Mr. Peter TAN (“Mr. TAN”), aged 70, was appointed as an Independent Non-Executive Director of the Company in January 2011. He is also a member of the Remuneration Committee. Mr. TAN is currently the chief executive officer of TLC Capital Management Pte. Ltd., an investment company, and a director of Titan Dining Holdings Pte. Ltd., a non-listed company. He was previously an independent non-executive director of The Sincere Company, Limited (a company listed on the Stock Exchange) and the chief executive officer of Stone Canyon Pte. Ltd., an investment company, and Knowledge Universe Pte. Ltd., a leading global private education organisation with a network of more than 3,000 locations worldwide. Before joining Knowledge Universe Pte. Ltd. in 2013, Mr. TAN had more than 17 years of experience in the fast food industry. Mr. TAN was the executive vice president and the chief executive officer of Asia Pacific division of Burger King Corporation up to 2012. Before joining Burger King Corporation in 2005, Mr.
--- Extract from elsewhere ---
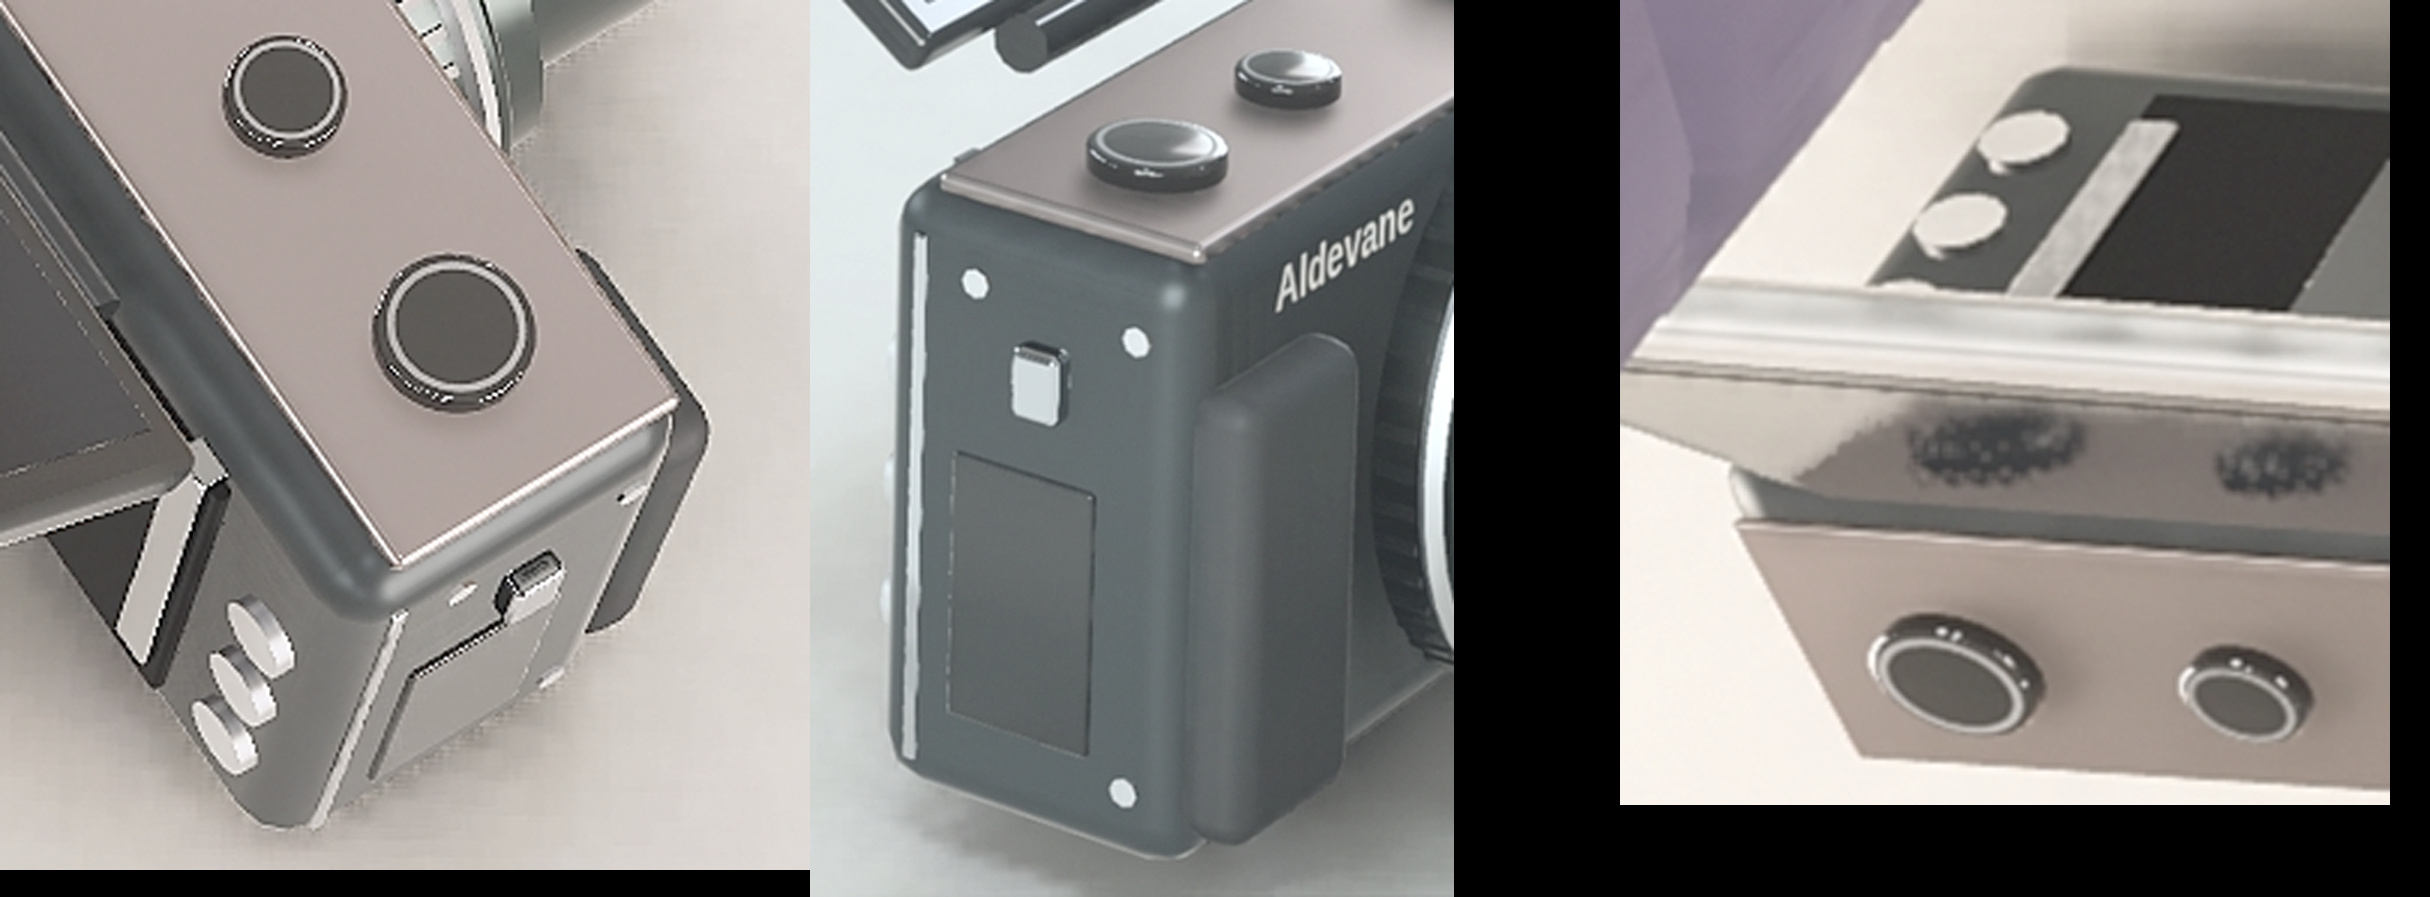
TAN had served McDonald’s Corporation for 10 years and was the senior vice president and the president of its Greater China division, being responsible for the strategic growth of the business and management of all key functions in the region. Prior to that, Mr. TAN was the vice president of Citibank Singapore, Private Banking Group.

Mr. TAN holds a BA degree in Accounting and Finance from Washington State University, an MBA degree from Kellogg School of Management at Northwestern University and was the chairman of the Kellogg Alumni Council (Asia).
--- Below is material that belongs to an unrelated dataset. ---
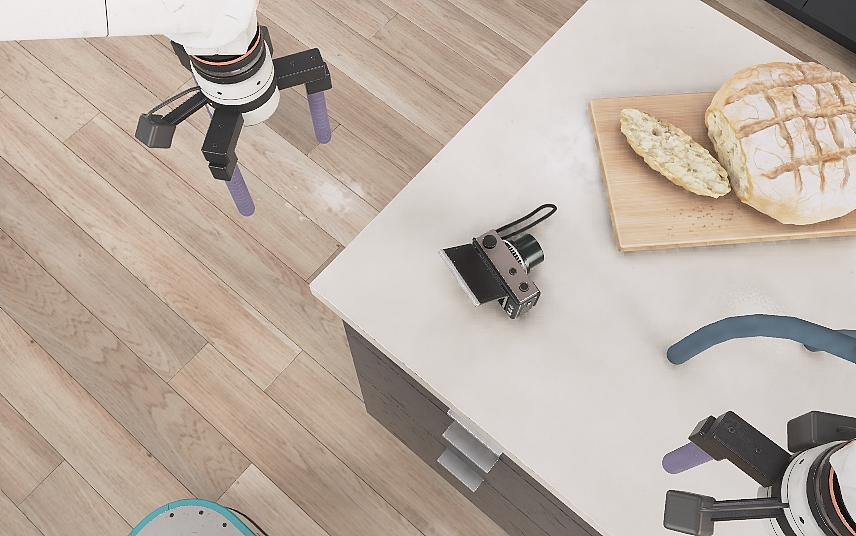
Save as disclosed above, Mr. TAN did not hold any directorship in public companies the securities of which were listed on any securities market in Hong Kong or overseas in the past three years immediately preceding the Latest Practicable Date.
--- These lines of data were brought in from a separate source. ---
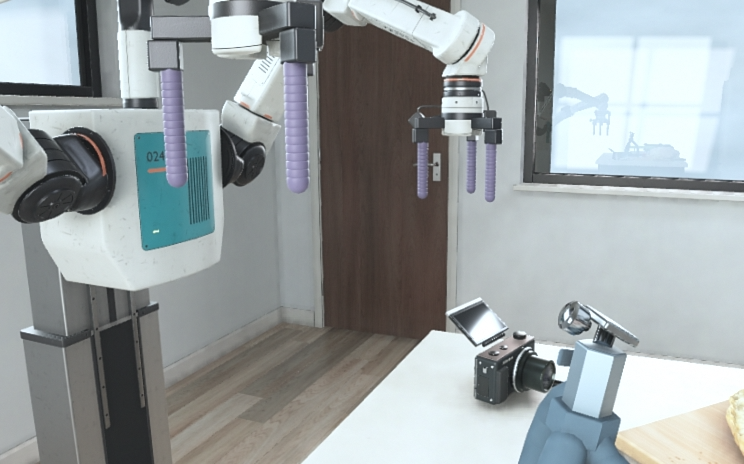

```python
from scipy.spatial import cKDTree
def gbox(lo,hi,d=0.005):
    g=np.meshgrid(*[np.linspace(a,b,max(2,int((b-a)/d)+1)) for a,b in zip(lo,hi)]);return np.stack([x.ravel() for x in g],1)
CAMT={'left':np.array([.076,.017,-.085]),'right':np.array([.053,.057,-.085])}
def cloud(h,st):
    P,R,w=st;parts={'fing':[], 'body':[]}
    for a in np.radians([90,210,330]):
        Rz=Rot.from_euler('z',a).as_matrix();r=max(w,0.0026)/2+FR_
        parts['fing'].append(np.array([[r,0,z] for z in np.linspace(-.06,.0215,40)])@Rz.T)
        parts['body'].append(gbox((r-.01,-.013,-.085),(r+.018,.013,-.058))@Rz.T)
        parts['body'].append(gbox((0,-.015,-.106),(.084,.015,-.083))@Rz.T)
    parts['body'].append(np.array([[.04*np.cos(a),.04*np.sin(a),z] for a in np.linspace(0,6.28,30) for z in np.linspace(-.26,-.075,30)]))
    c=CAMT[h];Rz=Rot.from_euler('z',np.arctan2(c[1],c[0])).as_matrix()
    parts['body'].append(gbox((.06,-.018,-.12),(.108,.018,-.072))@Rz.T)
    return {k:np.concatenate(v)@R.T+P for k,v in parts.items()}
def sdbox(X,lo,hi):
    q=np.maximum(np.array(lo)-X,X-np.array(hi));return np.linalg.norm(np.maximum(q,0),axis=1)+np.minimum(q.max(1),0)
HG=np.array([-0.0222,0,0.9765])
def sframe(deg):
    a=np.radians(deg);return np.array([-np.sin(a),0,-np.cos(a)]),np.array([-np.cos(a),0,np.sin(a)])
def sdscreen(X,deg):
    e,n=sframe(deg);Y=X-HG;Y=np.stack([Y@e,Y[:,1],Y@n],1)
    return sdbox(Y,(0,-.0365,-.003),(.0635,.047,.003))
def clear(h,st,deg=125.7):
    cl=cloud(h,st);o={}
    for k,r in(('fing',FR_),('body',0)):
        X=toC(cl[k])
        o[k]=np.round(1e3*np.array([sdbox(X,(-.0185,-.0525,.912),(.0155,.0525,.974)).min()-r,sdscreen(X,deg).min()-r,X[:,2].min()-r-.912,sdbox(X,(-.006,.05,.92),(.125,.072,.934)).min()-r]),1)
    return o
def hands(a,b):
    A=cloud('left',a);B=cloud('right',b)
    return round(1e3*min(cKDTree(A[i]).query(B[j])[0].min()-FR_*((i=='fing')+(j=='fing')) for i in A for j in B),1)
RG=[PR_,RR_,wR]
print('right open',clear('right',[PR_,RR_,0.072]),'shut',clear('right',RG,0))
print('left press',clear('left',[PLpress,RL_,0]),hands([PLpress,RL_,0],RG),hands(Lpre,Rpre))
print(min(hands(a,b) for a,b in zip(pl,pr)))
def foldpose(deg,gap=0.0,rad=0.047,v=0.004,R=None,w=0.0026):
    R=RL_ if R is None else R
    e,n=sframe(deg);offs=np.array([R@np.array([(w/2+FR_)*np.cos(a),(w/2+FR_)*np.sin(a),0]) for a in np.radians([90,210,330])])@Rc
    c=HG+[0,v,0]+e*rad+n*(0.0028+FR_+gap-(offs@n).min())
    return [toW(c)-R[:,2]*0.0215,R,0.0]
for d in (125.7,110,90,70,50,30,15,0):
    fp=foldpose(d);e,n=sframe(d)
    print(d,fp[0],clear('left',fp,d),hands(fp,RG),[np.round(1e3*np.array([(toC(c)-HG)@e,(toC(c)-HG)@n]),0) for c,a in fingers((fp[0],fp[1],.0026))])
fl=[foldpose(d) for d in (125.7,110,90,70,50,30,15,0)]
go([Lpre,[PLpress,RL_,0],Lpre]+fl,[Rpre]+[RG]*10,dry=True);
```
There is no director’s service contract between the Company and Mr. TAN, but pursuant to a letter of appointment dated 25 November 2025 entered into by Mr. TAN with the Company, Mr. TAN’s appointment as an Independent Non-Executive Director of the Company was renewed for a specific term of three years commencing from 1 January 2026, subject to earlier termination and retirement and re-election at annual general meetings of the Company in accordance with the Bye-Laws. Mr. TAN is entitled to an annual director’s fee and meeting attendance fees for acting as an Independent Non-Executive Director of the Company. Such remuneration is determined on an arm’s length basis by reference to his responsibilities in and time devoted to the Group as well as the current financial position of the Company and the prevailing market conditions. For the year ended 31 December 2025, total director’s fees (including meeting attendance fees) of HK$128,400 were payable to Mr. TAN, which had been reviewed by the Remuneration Committee and approved by the Board pursuant to the authority given to it by the Shareholders at annual general meeting of the Company.

Mr. TAN does not have any relationship with any other Directors, senior management of the Group, or substantial shareholders or controlling shareholders of the Company. At the Latest Practicable Date, Mr. TAN did not have any interest in the Shares within the meaning of Part XV of the SFO.

  • 8 -

APPENDIX I PARTICULARS OF DIRECTORS OFFERING FOR RE-ELECTION

Save as disclosed herein, there is no other information required to be disclosed pursuant to paragraphs (h) to (v) of Rule 13.51(2) of the Listing Rules nor is there any other matter which needs to be brought to the attention of the Shareholders in connection with the proposed re-election of Mr. TAN.

Professor Chen LIN ("Professor LIN"), aged 40, was appointed as an Independent Non-Executive Director of the Company in February 2023. She is also a member of the Nomination Committee. Professor LIN is an Associate Professor of Marketing at Fudan University School of Management, and her research interests include empirical models in digital marketing for ESG-related problems, particularly in the apparel and fashion industry. Prior to joining Fudan University, she was on the faculty board at Eli Broad College of Business at Michigan State University and China Europe International Business School. She obtained her Ph.D. in Marketing from Goizueta Business School, Emory University, and Bachelor's degree in Electronic Commerce from School of Computing, National University of Singapore. Professor LIN has been focusing on consumer digital marketing and distribution for more than 10 years since she obtained her Ph.D., and she is a widely recognised expert in smart retailing among academics and in the industry.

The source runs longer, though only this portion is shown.